CPM-2: Large-scale Cost-effective Pre-trained Language Models (2106.10715v3)

Abstract: In recent years, the size of pre-trained LLMs (PLMs) has grown by leaps and bounds. However, efficiency issues of these large-scale PLMs limit their utilization in real-world scenarios. We present a suite of cost-effective techniques for the use of PLMs to deal with the efficiency issues of pre-training, fine-tuning, and inference. (1) We introduce knowledge inheritance to accelerate the pre-training process by exploiting existing PLMs instead of training models from scratch. (2) We explore the best practice of prompt tuning with large-scale PLMs.

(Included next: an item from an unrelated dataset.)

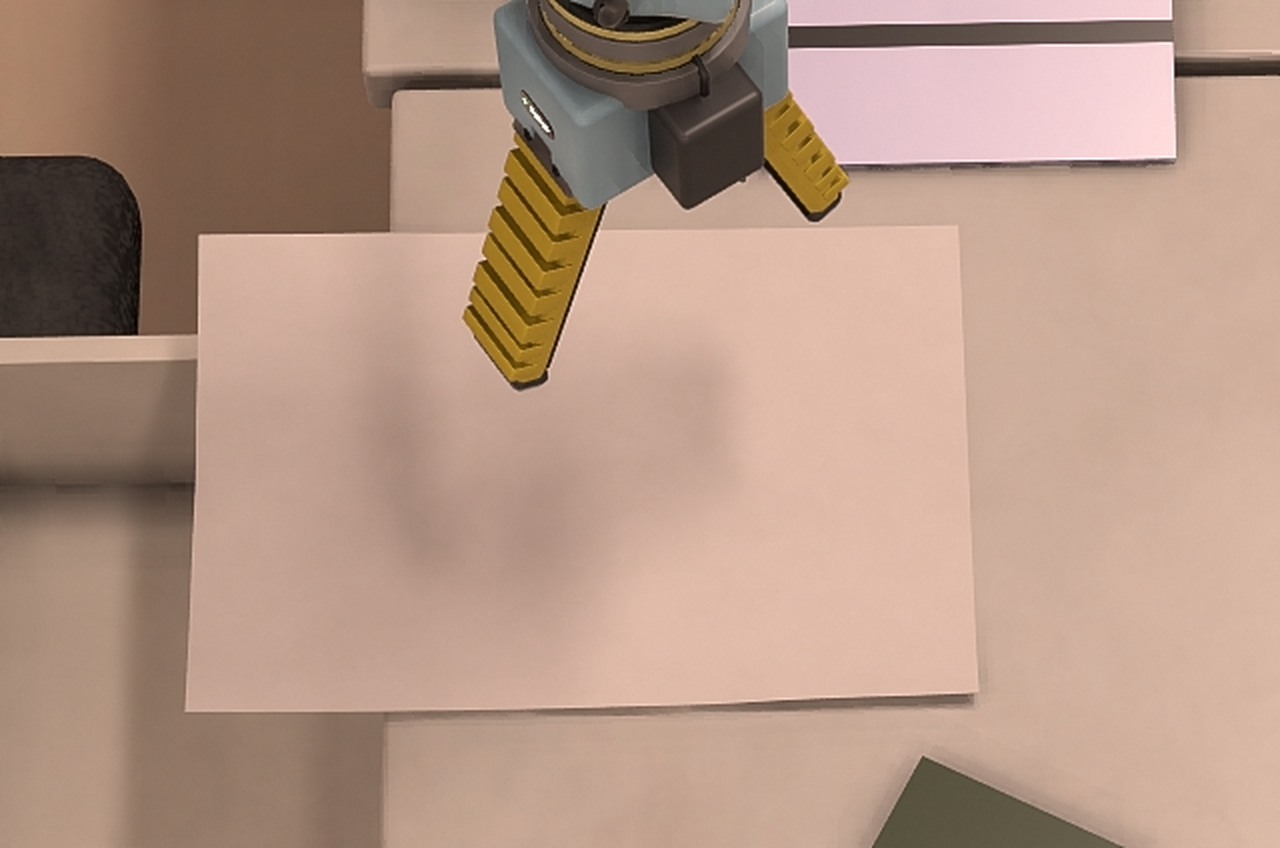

Compared with conventional fine-tuning, prompt tuning significantly reduces the number of task-specific parameters. (3) We implement a new inference toolkit, namely InfMoE, for using large-scale PLMs with limited computational resources. Based on our cost-effective pipeline, we pre-train two models: an encoder-decoder bilingual model with 11 billion parameters (CPM-2) and its corresponding MoE version with 198 billion parameters. In our experiments, we compare CPM-2 with mT5 on downstream tasks. Experimental results show that CPM-2 has excellent general language intelligence. Moreover, we validate the efficiency of InfMoE when conducting inference of large-scale models having tens of billions of parameters on a single GPU. All source code and model parameters are available at https://github.com/TsinghuaAI/CPM.

Overview of CPM-2: Large-scale Cost-effective Pre-trained LLMs

The research paper titled "CPM-2: Large-scale Cost-effective Pre-trained LLMs" delineates three innovative methodologies to address efficiency challenges associated with large-scale pre-trained LLMs (PLMs). These challenges are particularly pertinent given the escalating model sizes that often render them financially and computationally prohibitive for broad use. The paper presents CPM-2, both a novel pre-training pipeline and a series of optimizations across the stages of pre-training, fine-tuning, and inference aimed at enhancing cost-effectiveness without compromising performance.

Contributions and Techniques

1. Knowledge Inheritance: The researchers introduce a technique termed 'knowledge inheritance,' which leverages the learning from previously trained PLMs to speed up the pre-training of new models. This technique exploits existing knowledge encapsulations within PLMs, circumventing the need to pre-train large models entirely from scratch. This method markedly reduces the computational costs typically associated with the pre-training phase.
2. Prompt Tuning: The paper explores prompt tuning, a method that significantly reduces the number of task-specific parameters necessary for fine-tuning large-scale PLMs. As opposed to conventional fine-tuning approaches, prompt tuning facilitates the saving of only the embeddings of prompt tokens, potentially reducing storage requirements to 0.01% of the total model parameters. Experimentation on the CPM-2 models demonstrates the potential of prompt tuning in achieving competitive results with far less computational resource usage.
3. InfMoE Toolkit: An innovative aspect of this research is the implementation of InfMoE, a toolkit designed for efficient inference within resource constraints. InfMoE allows for executing inference of models with tens of billions of parameters on a singular GPU by adopting a dynamically-scheduled offloading strategy. This approach mitigates the often prohibitive hardware requirements otherwise limiting the deployment of large PLMs.

Experimental Evaluation

The research evaluates CPM-2, which encompasses a bilingual model with 11 billion parameters and its more expansive MoE (Mixture-of-Experts) version with 198 billion parameters. The models are comprehensively tested against the mT5 model across various downstream tasks, validating CPM-2’s language capabilities. The results underscore CPM-2's proficiency in language understanding and generation, achieving noteworthy efficiency in tasks such as Chinese-English translation, recall, comprehension, calculation, cross-lingual tasks, summarization, classification, and text generation.

Implications and Future Directions

The innovations discussed in the paper carry significant implications for both practical deployment and theoretical exploration of PLMs. Practically, they offer pathways to significantly decrease the computational resources required for training and utilizing PLMs, expanding access to sophisticated LLMs. Theoretically, these methodologies provide new directions for research in optimizing PLM architectures, training routines, and inference strategies. Moreover, the promising results from CPM-2 suggest potential future enhancements could further extend the balance of scalability, efficiency, and effectiveness in PLMs, particularly in cross-lingual context-sensitive applications and tasks.

The methods demonstrated in this research not only bolster current capabilities but also set a foundation for the accelerated and wide-scale adoption of LLMs in various sectors. Future work could build upon this framework to continuously update large models with up-to-date data dynamically, further enhancing their utility and relevance.